03/23/2018 at 10:54 •
Glow in the dark stars contain a phosphorescent pigment consisting of copper doped zinc sulfide (ZnS:Cu) or europium doped strontium aluminate (SrAl2O₄:Eu).
It's super-easy to produce zinc sulfide, one simply mixes solutions of sodium sulfide and a soluble zinc salt e.g. zinc chloride:
Zn²⁺ + S²⁻ → ZnS(s)
However, merely precipitating ZnS in the presence of Cu²⁺-ions does not yield phosphorescent ZnS:Cu. Zinc sulfide formed this way has a zinc blende structure (it is zinc blende) and it has a crystal lattice as shown here (image stolen from wikipedia):
The phosphorescent ZnS:Cu is first formed when the ZnS/CuS is heated to app 900°C under an inert atmosphere (or better yet, in an atmosphere of H₂S). In other words, it's not for kids.
Zinc sulfide is a semiconductor and when doped with Cu, electron holes are introduced.
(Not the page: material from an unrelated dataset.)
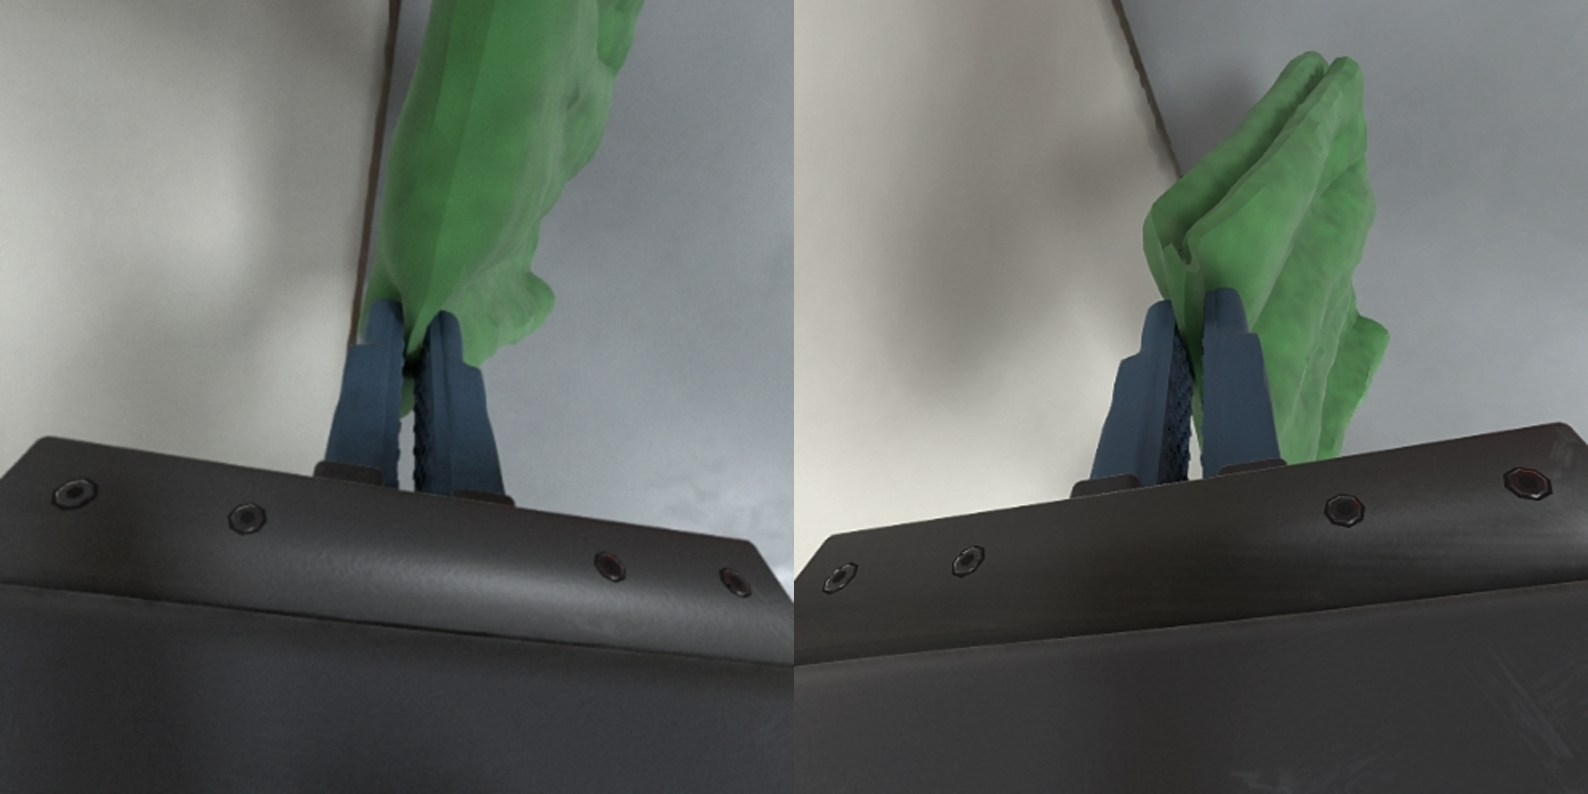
When exposed to (near-)UV light electrons are excited to the conduction band, and when they relax and recombine with the holes, light is given off.
The kinetics of the decay can be studied by following the light intensity over time. In this experiment the Linear CCD module's SPI firmware was modified to power an LED (Osram Duris E5) which was placed behind a piece of a glow-in-the-dark star situated just in front of the CCD. The LED was turned off immediately (app 7.5 ms) before data collection.
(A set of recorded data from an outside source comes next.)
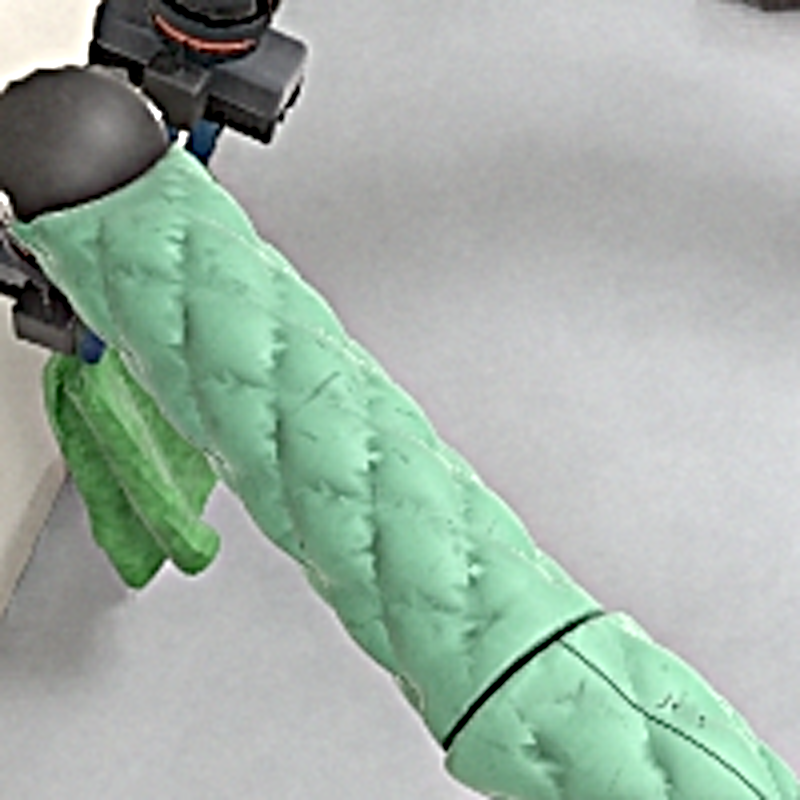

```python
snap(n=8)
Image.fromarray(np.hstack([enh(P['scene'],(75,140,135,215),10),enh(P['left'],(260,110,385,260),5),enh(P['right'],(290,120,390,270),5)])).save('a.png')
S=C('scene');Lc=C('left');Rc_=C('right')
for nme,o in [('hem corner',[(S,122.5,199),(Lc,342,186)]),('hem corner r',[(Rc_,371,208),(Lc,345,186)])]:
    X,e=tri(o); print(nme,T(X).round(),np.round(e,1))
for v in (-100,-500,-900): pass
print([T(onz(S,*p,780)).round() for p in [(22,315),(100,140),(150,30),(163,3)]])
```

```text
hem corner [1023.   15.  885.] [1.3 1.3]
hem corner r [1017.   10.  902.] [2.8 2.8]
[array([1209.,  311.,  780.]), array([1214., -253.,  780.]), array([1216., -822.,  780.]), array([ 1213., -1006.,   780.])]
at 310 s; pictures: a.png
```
The following graph shows the light intensity as a function of time:
Surprisingly, the decay doesn't follow 1st order kinetics. The first 250ms it appears to follow 2nd order kinetics, as seen in the next graph:
Hereon after, it's back to 1st order:
And just for good measure, here's the 2nd order model on the entire dataset:
Clearly 2nd order is not a good fit after the first 250ms.
It's not the LED-phosphor playing tricks, the LED-emission stops almost instantaneously after it's powered off (at least it's so fast, that it doesn't interfere with the measurements).
A similar investigation is presented in the following article, but the authors reach the opposite conclusion, that the decay is 1st order initially, and then becomes 2nd order:
Experiments with Glow-in-the-Dark Toys: Kinetics of Doped ZnS Phosphorescence, George C. Lisensky, Manish N. Patel, and Megan L. Reich, J. Chem. Educ., 1996, 73 (11), p 1048
03/10/2018 at 15:34 •
Glow sticks contain a diphenyl oxalate, hydrogen peroxide and a fluorophore, and a solvent of course.
The general reaction between diphenyl oxalate and hydrogen peroxide is:
The square shaped product 1,2-dioxetandione is not stable and immediately breaks down to CO₂:
This CO₂ is produced in an excited state and will immediately relax by emitting a photon in the UV-range:
The photon excites the fluorophore:
which remits a photon in the visible spectrum:
It's the fluorophore's emission spectrum that determines the colour of the glow stick.
In this procedure I'm using glow sticks for night fishing:
Each glow stick contains a glass ampoule with ca. 70mg of this particular diphenyl oxalate (R is pentyl):
and a fluorophor that could well be fluorescein.
The glass ampoule is surrounded by a viscous liquid that my IR-spectrometer identified as dibutyl phthalate. The phthalate contains enough H₂O₂ that my fingers turned snow-white after brief exposure to it.
A glow stick was carefully cut open with a scalpel and the glass ampoule was removed and placed in a beaker and rinsed with acetone. The clean ampoule was broken in a new beaker and the content dissolved in a few mL ethyl acetate. The solution was transferred to a 10 mL volumetric flask, which was filled to the mark with ethyl acetate.
Hydrogen peroxide (10 mL, 35%) was mixed with 30 mL ethyl acetate. After 2 min. of vigorous stirring the two-phase system was transferred to a separating funnel and the ethyl acetate was collected in a 50 mL conical flask. This yielded a solution of H₂O₂ in ethyl acetate with a concentration of app 2M (measured by titrating 200 µL of the solution in 10 mL 1M H₂SO₄ with 0,020M KMnO₄).
1.5 mL of the diphenyl oxalate solution was placed in the spectroscopic cell, after which 1.5 mL of the H₂O₂ solution was added and the measurements immediately started (integration time 2000 µs, measuring frequency 1 Hz, measuring time 50 s).
One will have to fiddle a bit with concentrations, integration time etc to get proper data, but worst of all also the base line.